父の出した結論を聞いたアテナが、再び嬉しそうに微笑します。
「憎悪より愛の力の方が強いということがわかって、私はとても嬉しいです。シュンの旅は――我々は、陰ながら見守ってやることにいたしましょう」
「北の国まで運んでやればいいではないか。そなたの力をもってすれば、一瞬のこと。路傍の石を拾いあげるよりたやすい仕事だ」

神々の父たる存在が、まだシュンの決意の意味と価値を理解しかねているのかと言いたげに左右に首を振り、知恵と戦いの女神はゼウスの提案を一蹴しました。

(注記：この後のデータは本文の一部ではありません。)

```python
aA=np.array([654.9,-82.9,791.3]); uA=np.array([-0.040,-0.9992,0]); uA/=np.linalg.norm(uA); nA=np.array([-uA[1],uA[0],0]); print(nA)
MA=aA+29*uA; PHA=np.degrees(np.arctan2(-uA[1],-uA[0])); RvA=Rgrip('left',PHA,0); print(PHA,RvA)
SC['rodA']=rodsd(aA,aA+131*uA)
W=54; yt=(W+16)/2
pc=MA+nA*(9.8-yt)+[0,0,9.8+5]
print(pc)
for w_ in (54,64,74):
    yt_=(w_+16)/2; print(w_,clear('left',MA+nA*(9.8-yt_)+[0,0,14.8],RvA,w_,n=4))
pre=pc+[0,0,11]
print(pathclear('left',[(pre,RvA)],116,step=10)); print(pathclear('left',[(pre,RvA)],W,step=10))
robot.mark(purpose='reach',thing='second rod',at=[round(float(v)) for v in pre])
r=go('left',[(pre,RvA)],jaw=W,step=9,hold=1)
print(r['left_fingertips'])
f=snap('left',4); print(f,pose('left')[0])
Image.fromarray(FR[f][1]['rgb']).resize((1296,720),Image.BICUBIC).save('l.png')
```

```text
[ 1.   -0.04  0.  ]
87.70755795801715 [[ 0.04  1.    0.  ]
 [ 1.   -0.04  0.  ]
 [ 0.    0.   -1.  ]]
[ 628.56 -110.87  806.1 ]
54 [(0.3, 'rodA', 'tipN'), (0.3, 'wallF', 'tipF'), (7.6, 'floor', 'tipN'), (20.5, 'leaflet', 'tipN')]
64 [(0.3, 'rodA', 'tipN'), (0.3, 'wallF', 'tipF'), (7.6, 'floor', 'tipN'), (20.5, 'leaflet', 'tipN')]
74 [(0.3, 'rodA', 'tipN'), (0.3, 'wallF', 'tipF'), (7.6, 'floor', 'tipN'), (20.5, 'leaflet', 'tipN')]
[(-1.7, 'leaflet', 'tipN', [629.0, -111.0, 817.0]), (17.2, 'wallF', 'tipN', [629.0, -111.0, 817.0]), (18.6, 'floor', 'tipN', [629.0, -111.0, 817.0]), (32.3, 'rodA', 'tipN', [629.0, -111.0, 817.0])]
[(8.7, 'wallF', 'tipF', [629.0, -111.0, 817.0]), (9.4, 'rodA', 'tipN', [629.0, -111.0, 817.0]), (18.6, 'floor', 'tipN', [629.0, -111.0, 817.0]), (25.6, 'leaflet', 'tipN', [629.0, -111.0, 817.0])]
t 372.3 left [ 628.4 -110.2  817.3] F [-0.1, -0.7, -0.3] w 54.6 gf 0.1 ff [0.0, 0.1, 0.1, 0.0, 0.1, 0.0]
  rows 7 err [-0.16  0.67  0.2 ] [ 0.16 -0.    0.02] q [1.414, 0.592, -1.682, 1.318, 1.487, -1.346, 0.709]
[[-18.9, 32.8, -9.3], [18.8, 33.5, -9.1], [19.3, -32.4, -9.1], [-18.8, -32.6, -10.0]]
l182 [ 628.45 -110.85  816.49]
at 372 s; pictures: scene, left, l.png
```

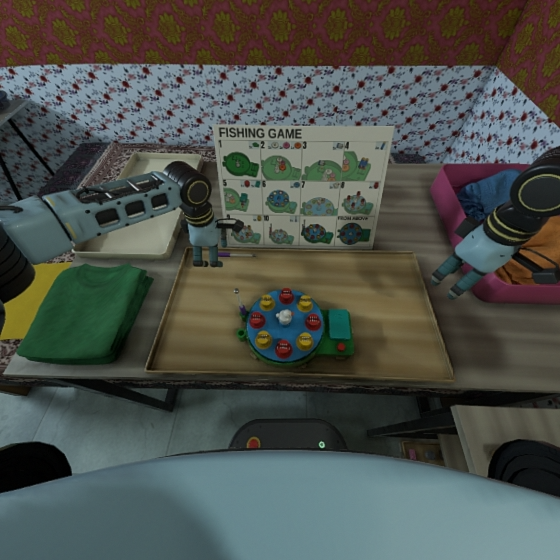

「シュンは、自分の言葉で兄を説得し、自分の足でヒョウガの許に行こうとしているんです。そうするからこそ、おそらく、ヒョウガを感動させることができるんですよ。そして、シュンの好意は、ヒョウガに自分の過ちを気付かせることもできるでしょう。最初に、ヒョウガこそがそうすればよかったんです。神の力を利用しようなどと考えずに」

娘の言葉を聞いたゼウスは、やっと得心できたようでした。
「ふん。シュンに再会した時のヒョウガの顔が見ものだな」

神の持つ超人的な力ではなく、狡猾に策を弄するのでもなく、自分の持っている力の内で努力してこそ、その努力は、人の心を動かすものなのでしょう。

「神々は、人間界に関与すべきではないのかもしれないな。神など、人にはいなくてもいいものなのかもしれない」

ゼウスが本気でそんなことを考えているのではないことがわかっていながら、アテナは父神に頷いてみせました。
「むしろ、人間に試練を与えることこそが神の務めなのかもしれませんね」

「試練を与えるだけで、恩恵を与えない神か? そんな神がいていいものか」
ゼウスは、娘の言葉を呆れたような顔をして聞き、そして、それきり彼は、その冗談を忘れてしまいました。

ユダヤの地で、そういう神が生まれるのは、もっとずっと後の世のことになります。
よもや、そういう神に、自分たちが駆逐されることになるなどとは、その時のゼウスは考えてもいませんでした。